In total, more than 100,000 Chinese people across the country have accounts in these banks, whereas similar small local financial institutions usually have only a few thousand clients at most.

Lu Yi and his accomplices would then have diverted part of the funds to finance their own investments, pushing these banks to the brink of bankruptcy. No one really knows the extent of this financial disaster. Several media outlets have estimated that 39 billion yuan (5.75 billion euros) have been deposited in the blocked bank accounts. “The Paper”, which was able to analyse some of the accounts, estimates the sums at stake "at a maximum of 20 billion yuan (2.95 billion euros)".

Banks tasked with ‘revitalising’ rural China

Henan authorities on Monday announced that they had arrested some of the suspects and were on the trail of the money to replenish the coffers. "The aim is clearly to make this story an isolated case linked to a purely criminal matter, whereas it is symptomatic of wider problems," said Xin.  

The rural banks scandal illustrates the fragility of the network of local banks, which are important tools in Chinese President Xi Jinping's economic policy. "There are more than 1,600 of them all over the country, and they are supposed to facilitate the rural revitalisation programme deemed important by the government," he added.

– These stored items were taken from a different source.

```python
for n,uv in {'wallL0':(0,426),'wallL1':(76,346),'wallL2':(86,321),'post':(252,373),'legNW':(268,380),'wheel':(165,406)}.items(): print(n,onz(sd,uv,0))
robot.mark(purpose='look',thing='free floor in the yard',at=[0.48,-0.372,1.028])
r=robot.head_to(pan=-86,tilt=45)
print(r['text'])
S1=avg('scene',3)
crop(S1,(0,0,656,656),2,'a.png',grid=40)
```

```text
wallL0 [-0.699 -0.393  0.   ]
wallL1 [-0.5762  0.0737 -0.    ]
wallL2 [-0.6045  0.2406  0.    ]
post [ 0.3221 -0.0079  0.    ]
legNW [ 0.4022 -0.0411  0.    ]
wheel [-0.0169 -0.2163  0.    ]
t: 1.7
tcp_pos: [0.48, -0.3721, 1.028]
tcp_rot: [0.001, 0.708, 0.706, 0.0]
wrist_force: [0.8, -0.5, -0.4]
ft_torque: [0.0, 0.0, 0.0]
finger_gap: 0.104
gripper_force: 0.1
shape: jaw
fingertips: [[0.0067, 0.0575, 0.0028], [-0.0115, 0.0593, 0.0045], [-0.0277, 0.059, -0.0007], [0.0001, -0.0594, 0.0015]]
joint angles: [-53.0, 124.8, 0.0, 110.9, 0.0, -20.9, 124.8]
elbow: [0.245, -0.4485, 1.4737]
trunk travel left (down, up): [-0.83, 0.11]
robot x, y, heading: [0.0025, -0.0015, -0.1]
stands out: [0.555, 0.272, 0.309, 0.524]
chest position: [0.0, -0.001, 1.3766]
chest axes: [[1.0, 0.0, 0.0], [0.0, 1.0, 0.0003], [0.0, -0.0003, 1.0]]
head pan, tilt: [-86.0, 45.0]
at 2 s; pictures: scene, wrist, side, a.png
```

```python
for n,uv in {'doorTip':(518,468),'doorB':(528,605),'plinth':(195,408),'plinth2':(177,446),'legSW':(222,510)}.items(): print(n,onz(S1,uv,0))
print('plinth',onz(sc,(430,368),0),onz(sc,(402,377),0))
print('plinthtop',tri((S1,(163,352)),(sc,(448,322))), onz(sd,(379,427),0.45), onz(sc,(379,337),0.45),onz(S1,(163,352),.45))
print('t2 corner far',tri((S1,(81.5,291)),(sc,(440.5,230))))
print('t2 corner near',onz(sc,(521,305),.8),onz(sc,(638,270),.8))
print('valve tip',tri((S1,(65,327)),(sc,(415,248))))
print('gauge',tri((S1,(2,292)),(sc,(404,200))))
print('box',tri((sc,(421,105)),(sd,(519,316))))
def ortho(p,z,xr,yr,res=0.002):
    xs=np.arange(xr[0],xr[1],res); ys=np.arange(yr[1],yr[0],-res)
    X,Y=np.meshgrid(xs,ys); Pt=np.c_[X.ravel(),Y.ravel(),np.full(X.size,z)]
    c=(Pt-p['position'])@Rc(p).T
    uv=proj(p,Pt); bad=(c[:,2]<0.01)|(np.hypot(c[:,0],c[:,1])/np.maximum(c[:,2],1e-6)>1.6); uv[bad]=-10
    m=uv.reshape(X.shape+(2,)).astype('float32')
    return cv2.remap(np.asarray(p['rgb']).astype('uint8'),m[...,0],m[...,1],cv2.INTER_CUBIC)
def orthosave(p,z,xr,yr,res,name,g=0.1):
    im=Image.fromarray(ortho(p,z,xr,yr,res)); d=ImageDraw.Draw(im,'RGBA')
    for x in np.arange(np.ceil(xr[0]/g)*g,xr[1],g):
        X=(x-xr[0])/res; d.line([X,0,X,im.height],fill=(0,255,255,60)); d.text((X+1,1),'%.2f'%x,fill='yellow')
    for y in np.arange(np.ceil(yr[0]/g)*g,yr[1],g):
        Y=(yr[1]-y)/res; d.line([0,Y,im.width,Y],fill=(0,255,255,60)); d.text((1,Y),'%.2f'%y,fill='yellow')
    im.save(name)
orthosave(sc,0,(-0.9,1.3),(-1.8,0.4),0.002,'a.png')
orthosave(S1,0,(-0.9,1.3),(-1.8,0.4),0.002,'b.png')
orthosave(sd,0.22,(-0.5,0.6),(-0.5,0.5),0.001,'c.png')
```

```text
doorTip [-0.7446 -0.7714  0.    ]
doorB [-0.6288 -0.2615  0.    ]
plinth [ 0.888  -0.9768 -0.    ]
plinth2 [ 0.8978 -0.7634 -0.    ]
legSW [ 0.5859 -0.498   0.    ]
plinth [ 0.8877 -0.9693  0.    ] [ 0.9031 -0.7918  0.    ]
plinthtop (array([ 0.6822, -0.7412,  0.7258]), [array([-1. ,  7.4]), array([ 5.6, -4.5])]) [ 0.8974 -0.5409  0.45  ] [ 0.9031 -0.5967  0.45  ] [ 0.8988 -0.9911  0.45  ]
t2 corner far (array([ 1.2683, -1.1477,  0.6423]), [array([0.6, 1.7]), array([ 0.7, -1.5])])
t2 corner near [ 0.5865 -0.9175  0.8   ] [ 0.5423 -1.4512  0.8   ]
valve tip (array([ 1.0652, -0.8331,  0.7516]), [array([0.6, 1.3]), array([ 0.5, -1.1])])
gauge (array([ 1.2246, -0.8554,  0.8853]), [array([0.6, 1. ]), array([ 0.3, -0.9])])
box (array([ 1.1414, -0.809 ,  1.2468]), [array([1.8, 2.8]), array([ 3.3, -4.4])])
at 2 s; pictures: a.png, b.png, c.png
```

Rural China is one of the great losers of the national economic miracle, prompting President Xi to vow in 2021 that he would do everything possible to close the gap between the countryside and the cities.

The rural banks have been given a very political mission without necessarily having the means to carry it out. "These are often institutions with weak governance rules, so they usually serve the interests of major shareholders and local authorities. It's usually this kind of illegitimate influence that leads to the problems we are seeing here," said Xin.

The London-based economist believes other local Chinese banks are also involved in the misuse of their clients' funds. But the irregularities have been on a smaller scale compared to the Henan banks.

As long as China was experiencing healthy economic growth, these manipulations went unnoticed since there was sufficient money to cover up the schemes of unscrupulous shareholders.

"The economic slowdown and the crisis in the real estate sector have accelerated the problems," explained Xin. The financial health of Chinese banks heavily depends on loans granted for real estate projects and their repayment. With the economy slowing down, the defaults have been multiplying.

The banks are then crushed by the increasing weight of bad debts. If they are in the hands of shareholders, as they are in Henan, the banks can quickly find they have completely empty coffers. That’s a similar fate facing small rural customers who thought their money was safe in the banks.